Il est nécessaire de faire des liens pas toujours explicites entre les discours, les personnages, les illustrations pour comprendre l’histoire. Il y a en effet beaucoup d’implicite. Il faut observer les indices disséminés dans le texte et dans les images pour bien comprendre l’état fébrile de la mère. Il faut surtout interpréter les échanges entre la tante et la nièce pour percevoir les nombreux sous-entendus. Que signifie par exemple la question « Ca va aller ? » de la tante dans les premières pages, que veut dire la petite fille quand elle répond (« La théorie, elle connaît pas maman»). Pourquoi la petite fille n’arrive-t-elle à dire que « oui » ou « non » à un moment donné ? Les deux protagonistes savent tellement de choses que le lecteur ne sait pas ! Il doit parfois décoder leurs échanges pour comprendre les insinuations, les arrière-pensées, les allusions.

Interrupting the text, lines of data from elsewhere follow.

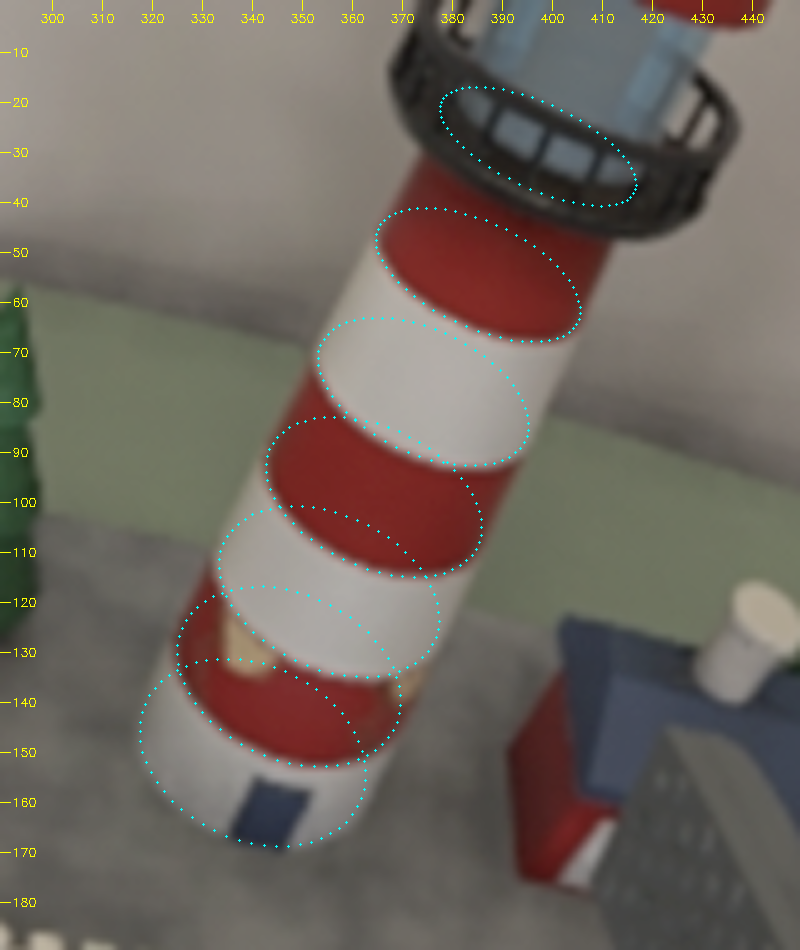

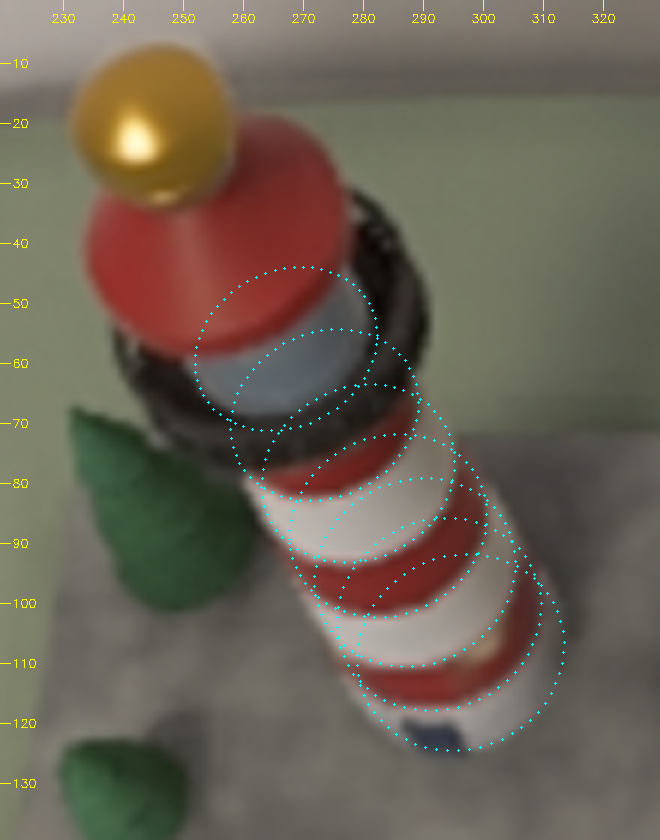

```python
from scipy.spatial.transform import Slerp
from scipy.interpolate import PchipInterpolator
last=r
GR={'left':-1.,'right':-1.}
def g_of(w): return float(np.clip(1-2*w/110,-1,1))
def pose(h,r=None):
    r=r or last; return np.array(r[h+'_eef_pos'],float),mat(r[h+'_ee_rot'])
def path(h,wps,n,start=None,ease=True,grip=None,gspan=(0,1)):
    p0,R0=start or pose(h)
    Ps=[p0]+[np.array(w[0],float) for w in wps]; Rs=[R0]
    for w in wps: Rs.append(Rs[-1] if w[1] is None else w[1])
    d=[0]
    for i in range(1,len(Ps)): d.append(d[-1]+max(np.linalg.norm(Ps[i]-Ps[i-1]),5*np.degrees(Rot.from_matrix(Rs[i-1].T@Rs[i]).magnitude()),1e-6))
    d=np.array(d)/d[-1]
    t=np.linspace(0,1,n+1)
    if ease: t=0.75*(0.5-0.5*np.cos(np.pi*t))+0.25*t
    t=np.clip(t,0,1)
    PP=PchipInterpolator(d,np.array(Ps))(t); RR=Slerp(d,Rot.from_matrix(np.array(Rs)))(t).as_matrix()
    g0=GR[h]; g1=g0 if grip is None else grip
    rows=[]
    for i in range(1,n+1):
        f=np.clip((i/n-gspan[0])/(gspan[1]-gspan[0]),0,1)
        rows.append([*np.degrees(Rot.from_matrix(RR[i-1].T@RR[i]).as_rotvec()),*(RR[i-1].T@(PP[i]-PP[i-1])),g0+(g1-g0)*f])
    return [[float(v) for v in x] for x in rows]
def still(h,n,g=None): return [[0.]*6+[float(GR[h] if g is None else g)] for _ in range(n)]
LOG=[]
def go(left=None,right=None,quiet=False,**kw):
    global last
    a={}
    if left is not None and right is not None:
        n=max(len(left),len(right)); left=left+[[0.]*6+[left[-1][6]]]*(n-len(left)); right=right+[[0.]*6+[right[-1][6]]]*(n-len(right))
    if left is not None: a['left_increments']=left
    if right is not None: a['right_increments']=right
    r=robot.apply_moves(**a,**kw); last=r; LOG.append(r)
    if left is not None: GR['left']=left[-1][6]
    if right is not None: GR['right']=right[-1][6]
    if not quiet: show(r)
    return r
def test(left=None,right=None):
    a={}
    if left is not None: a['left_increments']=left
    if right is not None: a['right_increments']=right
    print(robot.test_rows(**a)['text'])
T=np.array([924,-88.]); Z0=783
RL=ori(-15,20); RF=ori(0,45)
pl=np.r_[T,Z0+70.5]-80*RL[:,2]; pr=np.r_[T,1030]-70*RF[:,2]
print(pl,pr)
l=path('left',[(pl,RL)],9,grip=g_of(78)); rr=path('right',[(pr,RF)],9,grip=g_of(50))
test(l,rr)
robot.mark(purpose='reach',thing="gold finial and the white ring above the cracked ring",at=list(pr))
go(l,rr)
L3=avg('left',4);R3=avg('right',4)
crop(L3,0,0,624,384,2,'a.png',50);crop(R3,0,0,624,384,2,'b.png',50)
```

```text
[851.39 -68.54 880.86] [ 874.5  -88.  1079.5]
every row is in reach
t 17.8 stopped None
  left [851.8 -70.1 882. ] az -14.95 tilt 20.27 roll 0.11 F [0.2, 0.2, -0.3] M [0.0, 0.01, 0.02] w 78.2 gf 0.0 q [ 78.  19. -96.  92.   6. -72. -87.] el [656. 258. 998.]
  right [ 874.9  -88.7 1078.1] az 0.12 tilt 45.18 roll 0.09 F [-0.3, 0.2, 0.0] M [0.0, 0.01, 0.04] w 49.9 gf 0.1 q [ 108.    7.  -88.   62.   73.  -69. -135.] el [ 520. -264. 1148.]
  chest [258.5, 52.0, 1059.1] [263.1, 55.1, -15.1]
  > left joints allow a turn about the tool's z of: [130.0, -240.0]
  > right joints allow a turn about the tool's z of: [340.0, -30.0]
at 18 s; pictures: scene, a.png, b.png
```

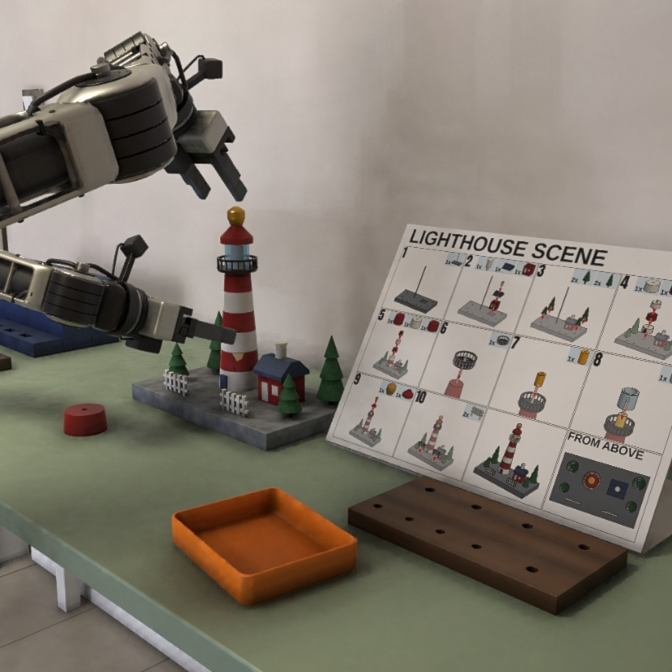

On constate que les institutions de protection de l’enfance n’ont pas le bon rôle. L’école n’a rien vu, ne sait rien. Les personnels sociaux ont l’air diaboliques au regard de la fillette. On dirait qu’ils viennent profiter de la situation pour la dévorer. Les auteures font bel et bien état du point de vue de l’enfant qui calfeutre tout pour rester avec son parent et qui craint l’environnement extérieur. Il faut attendre l’accident et le constat médical pour qu’enfin une issue se fasse jour. C’est encore une fois la tante qui, avec douceur et humour, annonce à sa nièce l’hospitalisation de sa mère. Une bonne nouvelle dit-elle. Heureusement la « mauvaise nouvelle » qu’elle annonce ensuite est assez joyeuse puisque la nièce et la tante vont partager leur vie en attendant le retour de la malade.

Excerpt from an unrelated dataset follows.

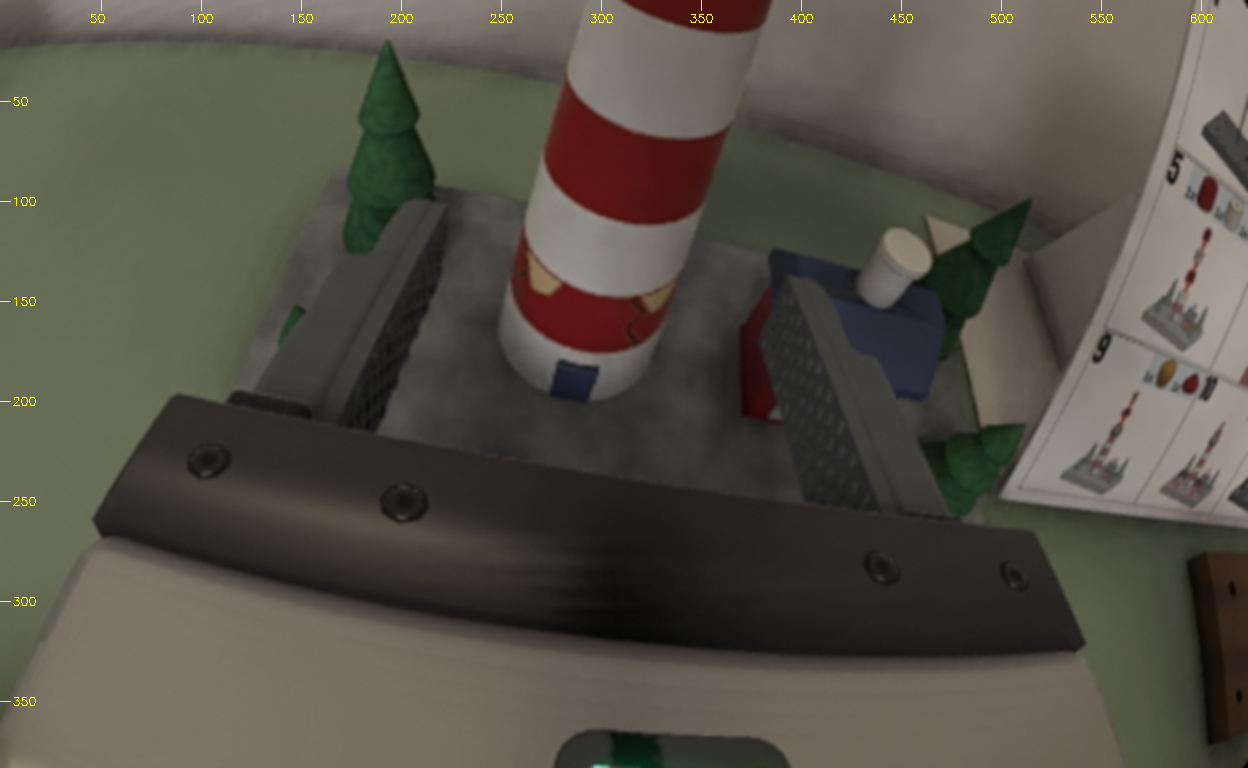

Merci la tendresse est un récit tragique et pourtant lumineux. C’est un ouvrage qui touche de plein fouet. Il peut éveiller des consciences, il peut faire écho, il peut rendre curieux le lecteur. Mais il peut aussi le déstabiliser. Nous pensons qu’il ne faut pas le proposer à des lecteurs trop jeunes. Mais nous le recommandons chaudement aux lecteurs plus âgés, niveau collège.